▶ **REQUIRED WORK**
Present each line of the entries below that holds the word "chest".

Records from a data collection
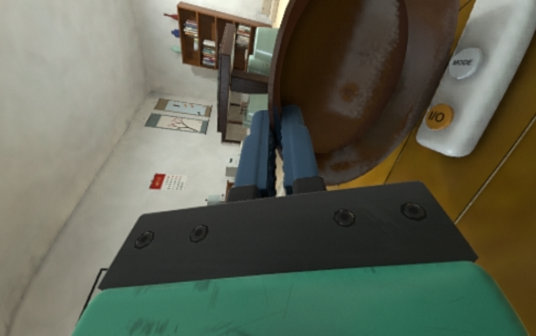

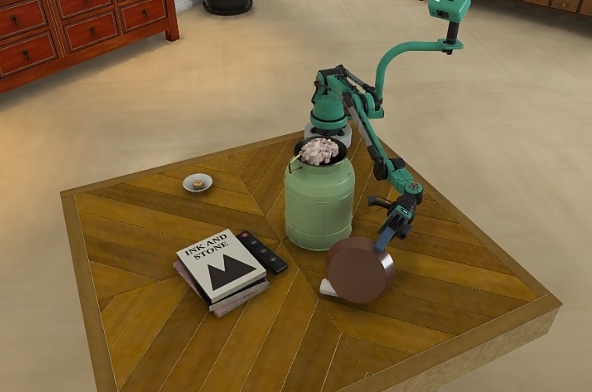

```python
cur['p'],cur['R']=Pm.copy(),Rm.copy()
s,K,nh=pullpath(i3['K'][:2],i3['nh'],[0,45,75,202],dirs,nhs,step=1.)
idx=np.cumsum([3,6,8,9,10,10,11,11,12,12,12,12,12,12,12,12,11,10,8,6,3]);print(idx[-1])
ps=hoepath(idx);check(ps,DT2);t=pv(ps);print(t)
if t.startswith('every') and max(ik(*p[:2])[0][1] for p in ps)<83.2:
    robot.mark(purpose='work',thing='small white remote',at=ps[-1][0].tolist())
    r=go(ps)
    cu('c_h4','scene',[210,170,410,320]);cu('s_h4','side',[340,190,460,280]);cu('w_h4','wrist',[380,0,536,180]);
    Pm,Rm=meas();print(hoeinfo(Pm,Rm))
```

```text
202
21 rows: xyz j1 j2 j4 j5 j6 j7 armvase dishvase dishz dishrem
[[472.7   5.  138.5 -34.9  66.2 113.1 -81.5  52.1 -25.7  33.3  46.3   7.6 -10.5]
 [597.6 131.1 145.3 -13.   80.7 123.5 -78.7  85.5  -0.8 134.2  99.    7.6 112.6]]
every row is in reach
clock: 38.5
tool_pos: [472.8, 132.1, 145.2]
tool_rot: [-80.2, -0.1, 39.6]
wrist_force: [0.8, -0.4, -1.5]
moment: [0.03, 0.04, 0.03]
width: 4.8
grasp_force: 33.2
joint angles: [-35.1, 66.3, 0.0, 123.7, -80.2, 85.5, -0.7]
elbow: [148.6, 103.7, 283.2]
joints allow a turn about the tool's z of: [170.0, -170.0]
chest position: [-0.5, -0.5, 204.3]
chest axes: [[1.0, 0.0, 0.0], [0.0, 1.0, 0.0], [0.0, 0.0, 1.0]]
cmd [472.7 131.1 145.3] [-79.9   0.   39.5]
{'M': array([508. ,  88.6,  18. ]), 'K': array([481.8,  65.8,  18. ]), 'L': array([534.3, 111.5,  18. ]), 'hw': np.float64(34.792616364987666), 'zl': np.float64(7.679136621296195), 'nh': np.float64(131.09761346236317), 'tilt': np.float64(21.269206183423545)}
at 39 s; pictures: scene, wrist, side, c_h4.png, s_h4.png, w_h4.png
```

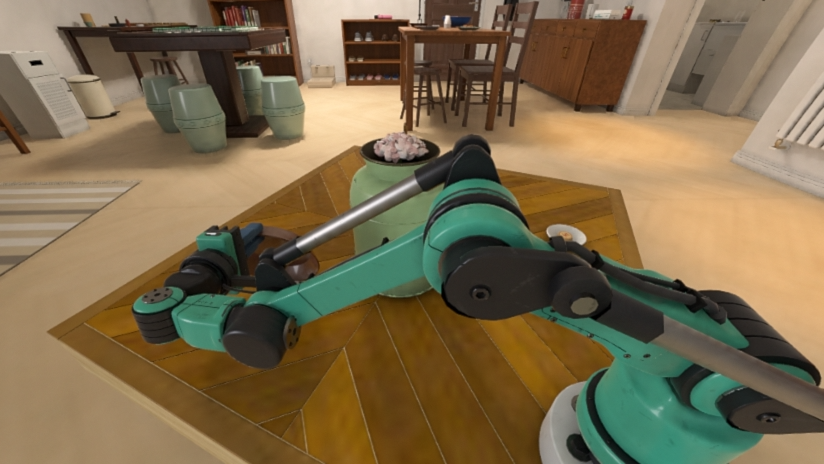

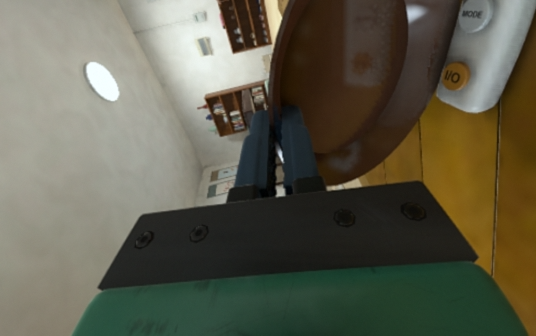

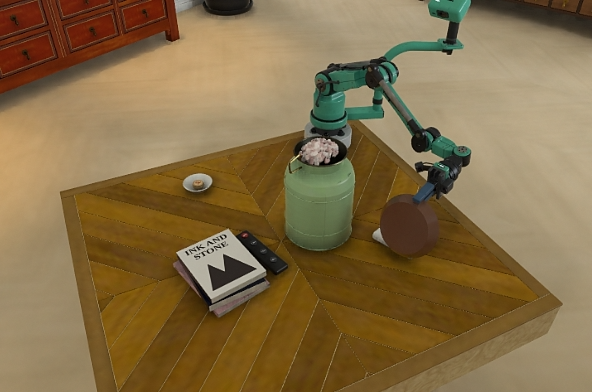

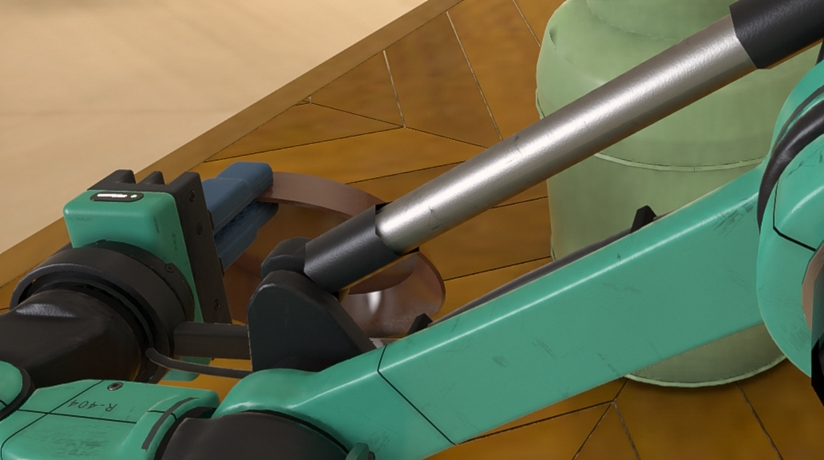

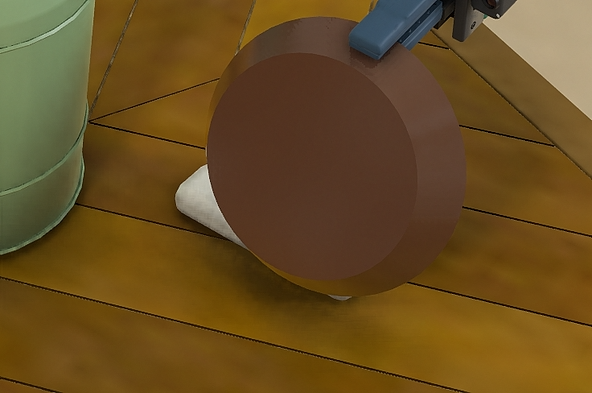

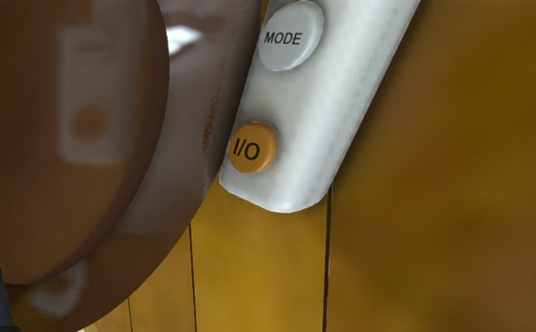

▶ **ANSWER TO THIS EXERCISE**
chest position: [-0.5, -0.5, 204.3]
chest axes: [[1.0, 0.0, 0.0], [0.0, 1.0, 0.0], [0.0, 0.0, 1.0]]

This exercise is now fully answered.